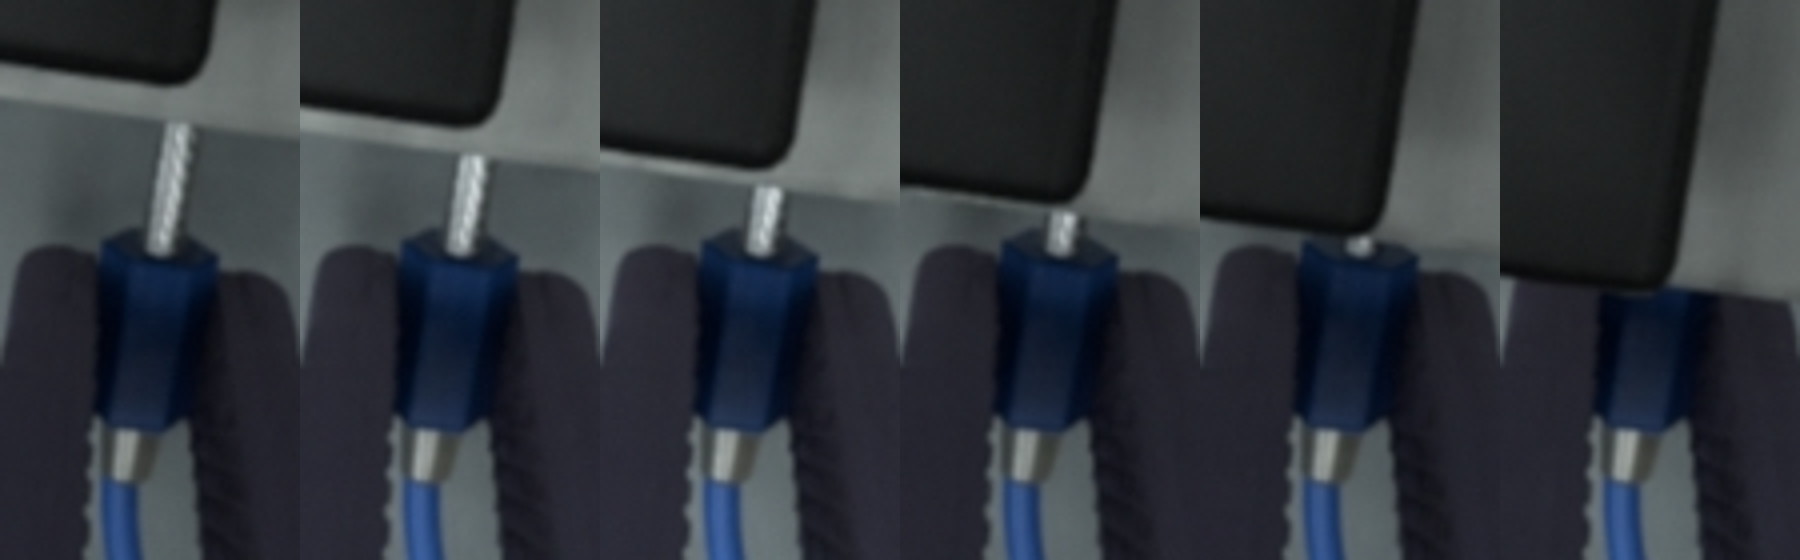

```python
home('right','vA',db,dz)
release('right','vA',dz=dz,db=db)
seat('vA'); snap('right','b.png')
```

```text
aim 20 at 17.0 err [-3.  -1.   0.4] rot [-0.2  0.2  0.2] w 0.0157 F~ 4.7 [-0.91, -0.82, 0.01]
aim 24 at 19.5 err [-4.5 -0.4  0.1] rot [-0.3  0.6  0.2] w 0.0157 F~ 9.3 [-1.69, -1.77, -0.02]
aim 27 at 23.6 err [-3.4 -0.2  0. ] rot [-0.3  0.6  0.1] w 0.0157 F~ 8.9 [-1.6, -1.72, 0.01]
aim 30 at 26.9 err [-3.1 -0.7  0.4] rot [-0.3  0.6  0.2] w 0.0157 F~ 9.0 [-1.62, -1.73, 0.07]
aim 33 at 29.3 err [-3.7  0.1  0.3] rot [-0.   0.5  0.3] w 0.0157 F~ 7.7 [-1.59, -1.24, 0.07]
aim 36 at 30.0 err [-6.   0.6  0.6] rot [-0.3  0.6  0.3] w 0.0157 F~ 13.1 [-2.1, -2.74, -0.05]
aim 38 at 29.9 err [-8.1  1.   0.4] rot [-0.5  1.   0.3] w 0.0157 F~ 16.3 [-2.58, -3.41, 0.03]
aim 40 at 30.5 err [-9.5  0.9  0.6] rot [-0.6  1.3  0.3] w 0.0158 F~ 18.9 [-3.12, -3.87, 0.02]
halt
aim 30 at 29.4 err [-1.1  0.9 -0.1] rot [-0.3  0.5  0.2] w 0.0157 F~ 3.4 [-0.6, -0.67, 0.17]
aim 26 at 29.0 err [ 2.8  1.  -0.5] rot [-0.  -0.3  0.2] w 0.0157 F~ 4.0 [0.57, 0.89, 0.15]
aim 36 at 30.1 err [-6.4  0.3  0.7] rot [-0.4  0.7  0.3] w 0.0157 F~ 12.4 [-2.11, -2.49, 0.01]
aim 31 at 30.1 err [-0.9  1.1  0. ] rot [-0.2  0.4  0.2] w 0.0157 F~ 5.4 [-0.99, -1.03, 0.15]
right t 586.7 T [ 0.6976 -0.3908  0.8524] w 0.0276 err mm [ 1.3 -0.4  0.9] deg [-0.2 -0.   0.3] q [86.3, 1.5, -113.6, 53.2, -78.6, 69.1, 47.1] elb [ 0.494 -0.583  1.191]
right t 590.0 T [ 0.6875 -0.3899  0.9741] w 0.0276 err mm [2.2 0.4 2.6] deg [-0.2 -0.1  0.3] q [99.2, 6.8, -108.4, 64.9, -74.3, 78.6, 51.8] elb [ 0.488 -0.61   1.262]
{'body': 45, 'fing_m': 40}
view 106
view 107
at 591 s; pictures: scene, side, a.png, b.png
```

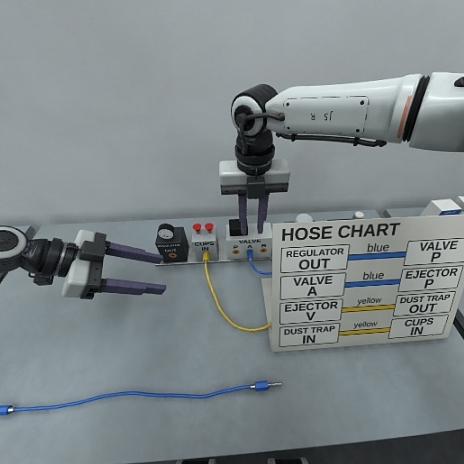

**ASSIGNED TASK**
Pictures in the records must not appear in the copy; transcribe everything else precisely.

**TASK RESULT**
```python
home('right','vA',db,dz)
release('right','vA',dz=dz,db=db)
seat('vA'); snap('right','b.png')
```

```text
aim 20 at 17.0 err [-3.  -1.   0.4] rot [-0.2  0.2  0.2] w 0.0157 F~ 4.7 [-0.91, -0.82, 0.01]
aim 24 at 19.5 err [-4.5 -0.4  0.1] rot [-0.3  0.6  0.2] w 0.0157 F~ 9.3 [-1.69, -1.77, -0.02]
aim 27 at 23.6 err [-3.4 -0.2  0. ] rot [-0.3  0.6  0.1] w 0.0157 F~ 8.9 [-1.6, -1.72, 0.01]
aim 30 at 26.9 err [-3.1 -0.7  0.4] rot [-0.3  0.6  0.2] w 0.0157 F~ 9.0 [-1.62, -1.73, 0.07]
aim 33 at 29.3 err [-3.7  0.1  0.3] rot [-0.   0.5  0.3] w 0.0157 F~ 7.7 [-1.59, -1.24, 0.07]
aim 36 at 30.0 err [-6.   0.6  0.6] rot [-0.3  0.6  0.3] w 0.0157 F~ 13.1 [-2.1, -2.74, -0.05]
aim 38 at 29.9 err [-8.1  1.   0.4] rot [-0.5  1.   0.3] w 0.0157 F~ 16.3 [-2.58, -3.41, 0.03]
aim 40 at 30.5 err [-9.5  0.9  0.6] rot [-0.6  1.3  0.3] w 0.0158 F~ 18.9 [-3.12, -3.87, 0.02]
halt
aim 30 at 29.4 err [-1.1  0.9 -0.1] rot [-0.3  0.5  0.2] w 0.0157 F~ 3.4 [-0.6, -0.67, 0.17]
aim 26 at 29.0 err [ 2.8  1.  -0.5] rot [-0.  -0.3  0.2] w 0.0157 F~ 4.0 [0.57, 0.89, 0.15]
aim 36 at 30.1 err [-6.4  0.3  0.7] rot [-0.4  0.7  0.3] w 0.0157 F~ 12.4 [-2.11, -2.49, 0.01]
aim 31 at 30.1 err [-0.9  1.1  0. ] rot [-0.2  0.4  0.2] w 0.0157 F~ 5.4 [-0.99, -1.03, 0.15]
right t 586.7 T [ 0.6976 -0.3908  0.8524] w 0.0276 err mm [ 1.3 -0.4  0.9] deg [-0.2 -0.   0.3] q [86.3, 1.5, -113.6, 53.2, -78.6, 69.1, 47.1] elb [ 0.494 -0.583  1.191]
right t 590.0 T [ 0.6875 -0.3899  0.9741] w 0.0276 err mm [2.2 0.4 2.6] deg [-0.2 -0.1  0.3] q [99.2, 6.8, -108.4, 64.9, -74.3, 78.6, 51.8] elb [ 0.488 -0.61   1.262]
{'body': 45, 'fing_m': 40}
view 106
view 107
at 591 s; pictures: scene, side, a.png, b.png
```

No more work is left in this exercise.